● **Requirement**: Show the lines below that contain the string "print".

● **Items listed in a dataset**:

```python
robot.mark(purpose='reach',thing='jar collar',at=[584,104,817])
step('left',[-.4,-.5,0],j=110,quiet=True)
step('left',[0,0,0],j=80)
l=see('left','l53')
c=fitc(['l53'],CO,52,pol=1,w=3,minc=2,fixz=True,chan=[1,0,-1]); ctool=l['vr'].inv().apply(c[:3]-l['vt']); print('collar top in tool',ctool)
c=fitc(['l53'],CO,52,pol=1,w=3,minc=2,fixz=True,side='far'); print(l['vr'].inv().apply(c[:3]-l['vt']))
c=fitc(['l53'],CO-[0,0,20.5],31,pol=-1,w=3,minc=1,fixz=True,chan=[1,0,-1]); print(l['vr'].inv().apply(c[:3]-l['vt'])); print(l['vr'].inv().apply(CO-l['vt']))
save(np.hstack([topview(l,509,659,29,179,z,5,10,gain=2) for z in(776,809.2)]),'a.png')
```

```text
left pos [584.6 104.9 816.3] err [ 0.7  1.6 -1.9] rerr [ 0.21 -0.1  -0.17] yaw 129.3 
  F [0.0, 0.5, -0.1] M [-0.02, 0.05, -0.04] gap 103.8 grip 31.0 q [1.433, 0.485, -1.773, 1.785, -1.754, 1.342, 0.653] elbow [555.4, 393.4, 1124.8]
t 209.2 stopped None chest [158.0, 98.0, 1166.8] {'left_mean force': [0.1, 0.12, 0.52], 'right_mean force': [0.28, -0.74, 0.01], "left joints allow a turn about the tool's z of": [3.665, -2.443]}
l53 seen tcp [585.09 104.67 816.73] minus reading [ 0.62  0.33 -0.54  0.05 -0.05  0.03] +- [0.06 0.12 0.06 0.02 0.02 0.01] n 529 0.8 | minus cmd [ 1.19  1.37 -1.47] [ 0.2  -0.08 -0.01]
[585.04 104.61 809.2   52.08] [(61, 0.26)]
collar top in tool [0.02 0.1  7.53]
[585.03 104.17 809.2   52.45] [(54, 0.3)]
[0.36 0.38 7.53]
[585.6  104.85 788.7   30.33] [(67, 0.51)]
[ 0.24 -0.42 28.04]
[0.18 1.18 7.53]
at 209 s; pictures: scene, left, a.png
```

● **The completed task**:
c=fitc(['l53'],CO,52,pol=1,w=3,minc=2,fixz=True,chan=[1,0,-1]); ctool=l['vr'].inv().apply(c[:3]-l['vt']); print('collar top in tool',ctool)
c=fitc(['l53'],CO,52,pol=1,w=3,minc=2,fixz=True,side='far'); print(l['vr'].inv().apply(c[:3]-l['vt']))
c=fitc(['l53'],CO-[0,0,20.5],31,pol=-1,w=3,minc=1,fixz=True,chan=[1,0,-1]); print(l['vr'].inv().apply(c[:3]-l['vt'])); print(l['vr'].inv().apply(CO-l['vt']))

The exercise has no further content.